Haunted Halloween. Like last week’s featured community level, this one is an entry for the LBN Platforming Perils contest. Also like last week’s level, the music here is questionable. Unlike last week’s level music it’s not terrible, though, just confusing and annoying. Confusing because the first half of the level is accompanied by the song Thriller and the second half by Ray Parker Jr.’s Ghostbusters theme song, and I don’t know how a community designer can use those songs and avoid falling into a licensing quagmire. Annoying because these are terrible synth versions of the songs, with some dude doing an amateur rendition of the Thriller read. Please…don’t do that. I beg you. Note to designers: voicing your own level is always a bad idea. Doing so while aping Vincent Price, a crime.

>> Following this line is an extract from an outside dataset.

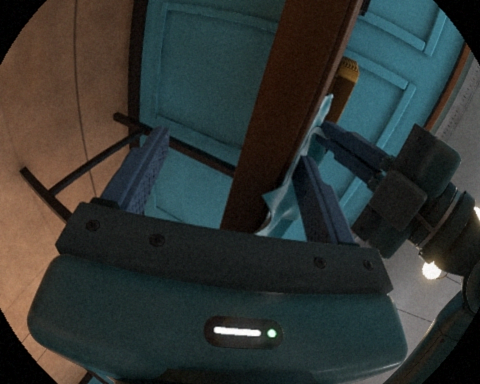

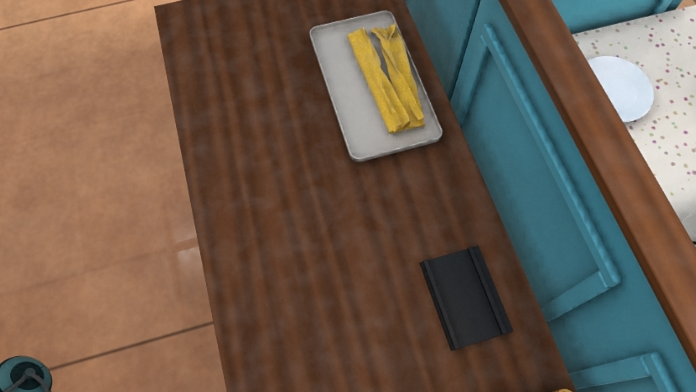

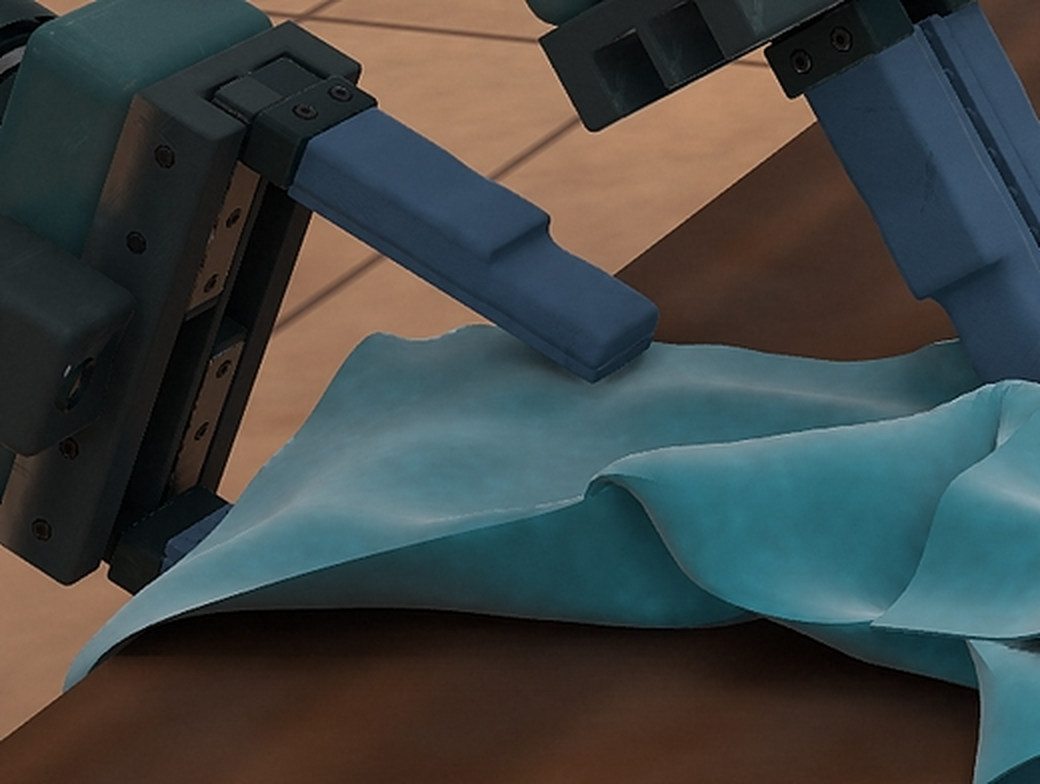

Music aside, the level is a decent platformer and has some really cool images. I just don’t understand why the Ghostbusters theme song is shoehorned into it. You can pay homage to the movie without subjecting us to that horrible song.

After the jump, listen, do you smell something?

Ghostbusters: The Slime-brary does just that. Again, as with a Jurassic Park level I highlighted a few weeks ago, I have no idea how LBP community level designers get away with using things like the Ghostbusters name–even with the little ‘R’ in the circle after it–or the line-through-the-ghost logo. Maybe it’s just a matter of volume, or low profile. Maybe cease-and-desist letters are on their way. I have no idea. For this sake of this level, I hope not, because Ghostbusters: The Slime-brary does fine by the license.

It doesn’t overdo it. After Egon greets you at the start of the level, providing you with the Proton-inator hat thingy that you use to zap books and card catalogue ghosts, you don’t run into any other characters from the movie. The music of the film doesn’t intrude, and the designer doesn’t feel the need to show how clever he is by constantly slipping in quotes from the movie. I hate it when they do that. It’s another writer’s line! Do you really think it makes you look clever to use it in your piece? Seriously. Write something original instead of quoting the words of other writers so much. Sheesh!

Moving on.

While I appreciated the fact that Slime-brary went for a creepy music vibe and did not give me a lame cover of the Ghostbusters theme song, Haunted Halloween still wins out for this week’s featured level. It shouldn’t. It really shouldn’t. Just thinking of that awful synthesizer–which for some reason is being played by a drunken Will Ferrell in my head–makes my skin crawl. In the end, though, I liked the gameplay and aesthetic of Haunted Halloween just a smidge more. It’s hard to explain why in words, so let me provide one final image.

Those weird green hands just ice it for me. They creeped me out, and if you run into them they will kill you.

You can’t go wrong with either level, to be sure. Just do yourself a favor and turn down the music once again. In fact, for a bonus recommendation to go along with the score music I suggested as replacement for last week’s level’s horrid soundtrack throw on Howard Shore’s Silence of the Lambs score. I haven’t listened to it in a long time, but I’m reminded of its greatness as I watch Red Dragon in preparation for the upcoming movie podcast (Tower Heist) and suffer through the awfulness of Danny Elfman’s score for that film.

Quite off-the-cuff I give you this week’s tip, then…always put on better music.